A := C ; So we manually restore A.
E += B
E += B
E++
B++
JMP loop
done: return
This is only 25 instructions, which is a lot less interpretive overhead (although of course what matters in that case is not how many instructions are in memory but how many are executed), but each of them is bigger. We’re down to only two immediate constants, we still have three 5-bit jump offsets, and let’s suppose that our opcodes still need 5 bits even though we don’t need stack manipulation operations any more, and that the 3-bit register-number fields are present even in instructions like ++ and jumps that don’t need them. So we’re down to (+ (* 25 (+ 5 3 3)) (* 3 5) (* 2 16)) = 322 bits, or 41 bytes.
(This is clashing somewhat with my experience that stack machines in general and Forth in particular usually have very compact code, but...)
Now let’s suppose we have four alternate TOS registers A, B, C, and D, and each of the machine’s primitive operations is suffixed with the name of the register it uses for the top of stack. We can assign A to X, B to Y, and C to E, and suppose that our argument is passed in A.
To get a value onto the stack lower down, which is “shared” in the sense that all the levels below the top use the same stack, we can use dupA, dupB, and so on.
I’m supposing here that yield2 takes A and an argument from the stack below it, and consumes them both, leaving in A whatever was below that, and that it is careful to preserve the other registers. To preserve all those registers itself, it explicitly saves them onto the stack at entry.
: mid
dupB dupB -B dupC dupC -C dupD
begin dupA dupB dropD >D while
dupC 0>C if
dupA dropD dupD +D 1-D swapC -C
dupC dupC dupC -C <=C call(assert)
1-A
then
dupA dupB call(yield2)
dupB dupB +C +C 1+C
1+B
repeat
dropD dropC dropB dropA
;
That's 44 instructions, up from 39, and way bigger than 25, which is kind of terrible. This is not what I expected. But there are no more immediate constants, except for the call destinations. Now it’s 44 7-bit instructions, plus two (let’s say) 16-bit call destinations and three five-bit jump offsets: (+ (* 44 7) (* 2 16) (* 3 5)) = 355 bits. Intermediate in density (though maybe that’s only because of not using immediate zeroes this time), but unnecessarily slow.
But the code is actually kind of fucking terrible and awkward. It’s easy to inadvertently clobber and super awkward to bring together two values in two different registers.
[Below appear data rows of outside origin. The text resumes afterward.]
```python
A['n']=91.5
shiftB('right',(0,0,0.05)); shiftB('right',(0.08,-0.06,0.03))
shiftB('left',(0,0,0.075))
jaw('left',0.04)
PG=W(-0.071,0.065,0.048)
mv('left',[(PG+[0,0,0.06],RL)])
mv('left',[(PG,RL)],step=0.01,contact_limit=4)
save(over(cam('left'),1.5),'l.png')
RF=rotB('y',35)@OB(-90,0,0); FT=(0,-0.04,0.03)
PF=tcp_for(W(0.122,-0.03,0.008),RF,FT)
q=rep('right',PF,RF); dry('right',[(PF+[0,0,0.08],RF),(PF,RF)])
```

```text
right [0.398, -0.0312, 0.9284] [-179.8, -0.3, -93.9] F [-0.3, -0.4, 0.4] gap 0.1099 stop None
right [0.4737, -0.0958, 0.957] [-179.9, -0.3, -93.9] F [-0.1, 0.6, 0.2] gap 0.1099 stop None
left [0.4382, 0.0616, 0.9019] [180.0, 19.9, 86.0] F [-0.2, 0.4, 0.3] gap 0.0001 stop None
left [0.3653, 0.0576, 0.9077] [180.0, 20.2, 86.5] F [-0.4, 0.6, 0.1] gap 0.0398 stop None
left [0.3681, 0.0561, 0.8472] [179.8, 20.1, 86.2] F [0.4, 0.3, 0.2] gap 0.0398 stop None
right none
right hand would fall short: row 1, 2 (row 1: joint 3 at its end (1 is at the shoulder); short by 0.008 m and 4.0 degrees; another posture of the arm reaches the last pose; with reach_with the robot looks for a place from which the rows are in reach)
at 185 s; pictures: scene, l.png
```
What if we invert the idea?
Let’s suppose that instead of registers A, B, C, and D, we have
stacks A, B, C, and D (very vaguely similar to Bernd Paysan’s 4stack
processor), which share a common TOS register. Then we can store x
in, say, the TOS register (saving it to A when necessary), y in the
NOS of B, and e in the NOS of C. Is that better?
Now we can use overB or overC to access the value at the top of stacks B or C, or alternatively dropB or dropC if we want to discard the value in TOS at the same time. dupB or dupC pushes a new value onto those stacks.
To make our lives easier, let’s store a 0 on D.
Here’s an almost certainly buggy but probably roughly correctly sized implementation:
: mid
dupA dupA -A dupC dupD dropA
begin dupA overB >B while
dupC 0>C if
dupA dupA +A 1-A -C
dupC dupD <=C call(assert)
1-A
then
dupA dupB call(yield2)
dupB dupB +C 1+C
1+B
repeat
dropD dropC dropB dropA
;
That’s 37 instructions, all of which are 7 bits, except for the two calls and three jump offsets; (+ (* 37 7) (* 3 5) (* 2 16)) = 306 bits, or 39 bytes.
It still feels super bug-prone, since I’m trying to figure out at which moments X is in TOS and when it’s on stack A.
This is better than the register machine, but only by 16 bits.